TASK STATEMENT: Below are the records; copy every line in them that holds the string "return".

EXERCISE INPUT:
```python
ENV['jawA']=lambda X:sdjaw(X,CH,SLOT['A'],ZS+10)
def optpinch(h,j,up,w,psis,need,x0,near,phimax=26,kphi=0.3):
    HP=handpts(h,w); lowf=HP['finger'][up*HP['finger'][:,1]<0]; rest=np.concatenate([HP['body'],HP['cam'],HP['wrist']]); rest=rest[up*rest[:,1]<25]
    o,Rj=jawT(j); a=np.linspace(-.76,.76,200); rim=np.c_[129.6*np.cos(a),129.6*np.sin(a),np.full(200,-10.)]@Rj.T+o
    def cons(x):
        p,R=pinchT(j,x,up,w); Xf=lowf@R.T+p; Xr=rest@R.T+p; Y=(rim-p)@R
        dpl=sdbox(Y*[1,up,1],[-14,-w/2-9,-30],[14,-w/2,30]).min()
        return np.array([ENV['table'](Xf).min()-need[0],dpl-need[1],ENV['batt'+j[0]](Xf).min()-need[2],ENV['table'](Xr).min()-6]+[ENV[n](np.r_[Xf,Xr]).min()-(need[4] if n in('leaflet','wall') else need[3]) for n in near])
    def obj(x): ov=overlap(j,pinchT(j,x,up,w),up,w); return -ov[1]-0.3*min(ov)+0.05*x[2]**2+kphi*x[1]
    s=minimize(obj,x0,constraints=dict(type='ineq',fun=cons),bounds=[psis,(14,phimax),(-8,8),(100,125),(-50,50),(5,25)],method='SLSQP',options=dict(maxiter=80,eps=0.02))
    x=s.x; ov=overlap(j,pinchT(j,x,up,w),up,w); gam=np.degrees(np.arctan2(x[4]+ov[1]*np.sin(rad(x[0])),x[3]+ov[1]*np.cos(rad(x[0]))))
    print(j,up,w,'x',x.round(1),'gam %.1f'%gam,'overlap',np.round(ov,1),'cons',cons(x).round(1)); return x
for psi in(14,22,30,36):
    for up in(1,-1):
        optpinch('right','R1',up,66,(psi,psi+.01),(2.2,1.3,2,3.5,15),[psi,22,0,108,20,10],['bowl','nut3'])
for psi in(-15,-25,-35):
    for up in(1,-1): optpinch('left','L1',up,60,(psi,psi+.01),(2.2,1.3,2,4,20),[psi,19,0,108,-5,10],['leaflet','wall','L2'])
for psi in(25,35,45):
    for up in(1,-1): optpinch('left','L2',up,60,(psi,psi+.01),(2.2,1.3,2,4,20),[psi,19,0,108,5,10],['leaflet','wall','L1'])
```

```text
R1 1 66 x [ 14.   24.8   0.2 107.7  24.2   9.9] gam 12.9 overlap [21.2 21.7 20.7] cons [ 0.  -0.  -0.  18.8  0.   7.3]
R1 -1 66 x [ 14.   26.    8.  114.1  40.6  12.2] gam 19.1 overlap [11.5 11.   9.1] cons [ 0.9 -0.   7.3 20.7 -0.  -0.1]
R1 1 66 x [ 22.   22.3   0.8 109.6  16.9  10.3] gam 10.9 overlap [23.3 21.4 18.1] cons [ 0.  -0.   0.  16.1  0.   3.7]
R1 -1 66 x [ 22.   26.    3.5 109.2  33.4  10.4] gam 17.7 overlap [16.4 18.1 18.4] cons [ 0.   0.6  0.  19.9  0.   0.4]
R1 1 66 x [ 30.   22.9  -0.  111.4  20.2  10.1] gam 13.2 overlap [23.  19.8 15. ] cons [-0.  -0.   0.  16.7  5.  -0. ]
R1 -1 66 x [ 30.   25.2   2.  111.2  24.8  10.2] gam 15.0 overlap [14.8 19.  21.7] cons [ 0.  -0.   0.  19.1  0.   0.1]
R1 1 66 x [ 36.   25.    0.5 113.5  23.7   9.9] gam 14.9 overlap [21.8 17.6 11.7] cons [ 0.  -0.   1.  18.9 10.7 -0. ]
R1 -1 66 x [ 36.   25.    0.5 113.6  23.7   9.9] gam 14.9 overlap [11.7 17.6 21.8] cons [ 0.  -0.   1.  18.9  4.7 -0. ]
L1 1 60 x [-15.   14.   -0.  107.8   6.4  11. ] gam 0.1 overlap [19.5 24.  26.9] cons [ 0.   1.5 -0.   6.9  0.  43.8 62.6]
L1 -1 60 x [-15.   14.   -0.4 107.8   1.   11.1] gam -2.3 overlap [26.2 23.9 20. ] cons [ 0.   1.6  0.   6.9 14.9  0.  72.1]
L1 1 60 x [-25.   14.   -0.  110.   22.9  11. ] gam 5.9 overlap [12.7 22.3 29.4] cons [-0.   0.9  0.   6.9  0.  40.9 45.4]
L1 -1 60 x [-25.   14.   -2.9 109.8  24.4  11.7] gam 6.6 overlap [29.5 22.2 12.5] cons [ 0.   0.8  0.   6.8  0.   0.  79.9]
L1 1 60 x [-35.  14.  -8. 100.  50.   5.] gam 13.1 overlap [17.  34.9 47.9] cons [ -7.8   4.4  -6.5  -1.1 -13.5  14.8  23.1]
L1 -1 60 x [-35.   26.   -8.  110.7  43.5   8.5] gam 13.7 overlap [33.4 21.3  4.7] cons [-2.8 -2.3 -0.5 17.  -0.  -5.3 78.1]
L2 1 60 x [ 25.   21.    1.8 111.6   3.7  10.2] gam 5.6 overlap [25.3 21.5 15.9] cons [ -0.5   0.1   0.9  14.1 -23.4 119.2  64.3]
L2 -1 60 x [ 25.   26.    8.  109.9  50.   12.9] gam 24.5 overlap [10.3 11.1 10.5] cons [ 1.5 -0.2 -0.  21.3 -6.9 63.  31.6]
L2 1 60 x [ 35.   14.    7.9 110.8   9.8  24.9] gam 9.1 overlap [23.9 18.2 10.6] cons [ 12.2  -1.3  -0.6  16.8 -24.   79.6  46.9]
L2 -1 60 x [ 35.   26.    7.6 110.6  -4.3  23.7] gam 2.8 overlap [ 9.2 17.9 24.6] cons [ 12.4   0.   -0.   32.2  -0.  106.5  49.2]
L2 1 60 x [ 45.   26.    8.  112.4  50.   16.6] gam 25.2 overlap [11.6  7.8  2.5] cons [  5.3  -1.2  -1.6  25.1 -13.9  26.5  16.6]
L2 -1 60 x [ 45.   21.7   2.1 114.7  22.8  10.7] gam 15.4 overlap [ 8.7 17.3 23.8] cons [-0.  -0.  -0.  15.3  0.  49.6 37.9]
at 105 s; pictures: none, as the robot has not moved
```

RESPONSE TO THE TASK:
        return np.array([ENV['table'](Xf).min()-need[0],dpl-need[1],ENV['batt'+j[0]](Xf).min()-need[2],ENV['table'](Xr).min()-6]+[ENV[n](np.r_[Xf,Xr]).min()-(need[4] if n in('leaflet','wall') else need[3]) for n in near])
    def obj(x): ov=overlap(j,pinchT(j,x,up,w),up,w); return -ov[1]-0.3*min(ov)+0.05*x[2]**2+kphi*x[1]
    print(j,up,w,'x',x.round(1),'gam %.1f'%gam,'overlap',np.round(ov,1),'cons',cons(x).round(1)); return x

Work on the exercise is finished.